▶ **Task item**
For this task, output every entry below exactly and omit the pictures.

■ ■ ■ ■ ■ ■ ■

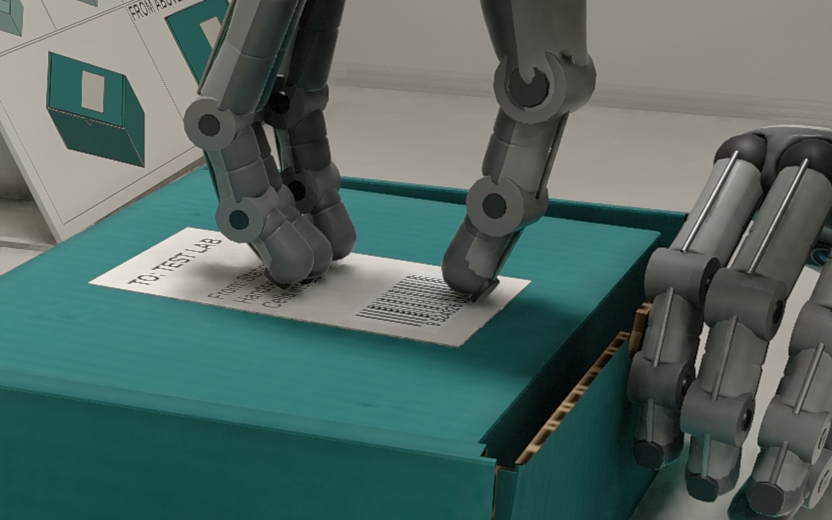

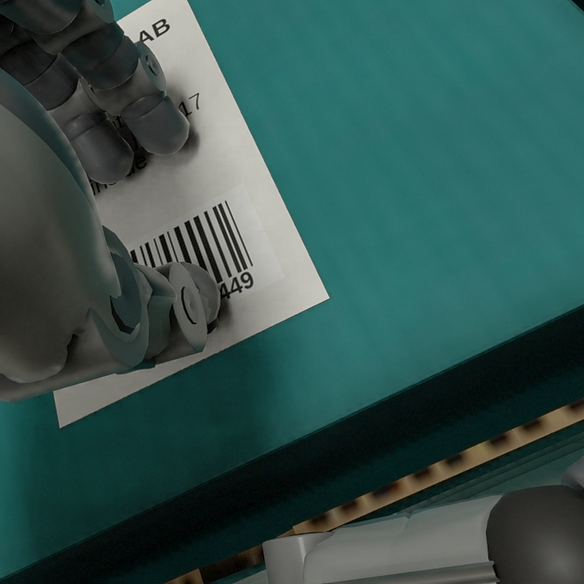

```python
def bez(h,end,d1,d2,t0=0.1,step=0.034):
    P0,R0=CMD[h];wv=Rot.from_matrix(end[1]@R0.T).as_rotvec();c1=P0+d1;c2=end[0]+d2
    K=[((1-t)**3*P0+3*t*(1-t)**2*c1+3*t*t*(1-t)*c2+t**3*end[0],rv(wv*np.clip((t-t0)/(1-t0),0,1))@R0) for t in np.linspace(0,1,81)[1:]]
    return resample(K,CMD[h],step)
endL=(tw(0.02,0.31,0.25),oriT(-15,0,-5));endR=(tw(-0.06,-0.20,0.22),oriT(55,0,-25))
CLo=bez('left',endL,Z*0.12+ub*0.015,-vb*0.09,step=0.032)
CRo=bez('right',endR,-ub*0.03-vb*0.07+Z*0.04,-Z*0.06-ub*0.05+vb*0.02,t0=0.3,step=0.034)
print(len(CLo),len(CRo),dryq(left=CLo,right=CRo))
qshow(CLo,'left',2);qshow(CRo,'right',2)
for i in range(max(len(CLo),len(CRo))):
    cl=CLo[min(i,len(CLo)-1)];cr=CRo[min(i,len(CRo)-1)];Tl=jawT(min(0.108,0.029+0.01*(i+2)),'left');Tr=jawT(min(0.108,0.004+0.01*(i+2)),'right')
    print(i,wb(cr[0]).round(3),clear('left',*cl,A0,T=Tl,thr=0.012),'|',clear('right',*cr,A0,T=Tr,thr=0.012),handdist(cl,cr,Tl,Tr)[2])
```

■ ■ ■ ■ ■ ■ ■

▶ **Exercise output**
```python
def bez(h,end,d1,d2,t0=0.1,step=0.034):
    P0,R0=CMD[h];wv=Rot.from_matrix(end[1]@R0.T).as_rotvec();c1=P0+d1;c2=end[0]+d2
    K=[((1-t)**3*P0+3*t*(1-t)**2*c1+3*t*t*(1-t)*c2+t**3*end[0],rv(wv*np.clip((t-t0)/(1-t0),0,1))@R0) for t in np.linspace(0,1,81)[1:]]
    return resample(K,CMD[h],step)
endL=(tw(0.02,0.31,0.25),oriT(-15,0,-5));endR=(tw(-0.06,-0.20,0.22),oriT(55,0,-25))
CLo=bez('left',endL,Z*0.12+ub*0.015,-vb*0.09,step=0.032)
CRo=bez('right',endR,-ub*0.03-vb*0.07+Z*0.04,-Z*0.06-ub*0.05+vb*0.02,t0=0.3,step=0.034)
print(len(CLo),len(CRo),dryq(left=CLo,right=CRo))
qshow(CLo,'left',2);qshow(CRo,'right',2)
for i in range(max(len(CLo),len(CRo))):
    cl=CLo[min(i,len(CLo)-1)];cr=CRo[min(i,len(CRo)-1)];Tl=jawT(min(0.108,0.029+0.01*(i+2)),'left');Tr=jawT(min(0.108,0.004+0.01*(i+2)),'right')
    print(i,wb(cr[0]).round(3),clear('left',*cl,A0,T=Tl,thr=0.012),'|',clear('right',*cr,A0,T=Tr,thr=0.012),handdist(cl,cr,Tl,Tr)[2])
```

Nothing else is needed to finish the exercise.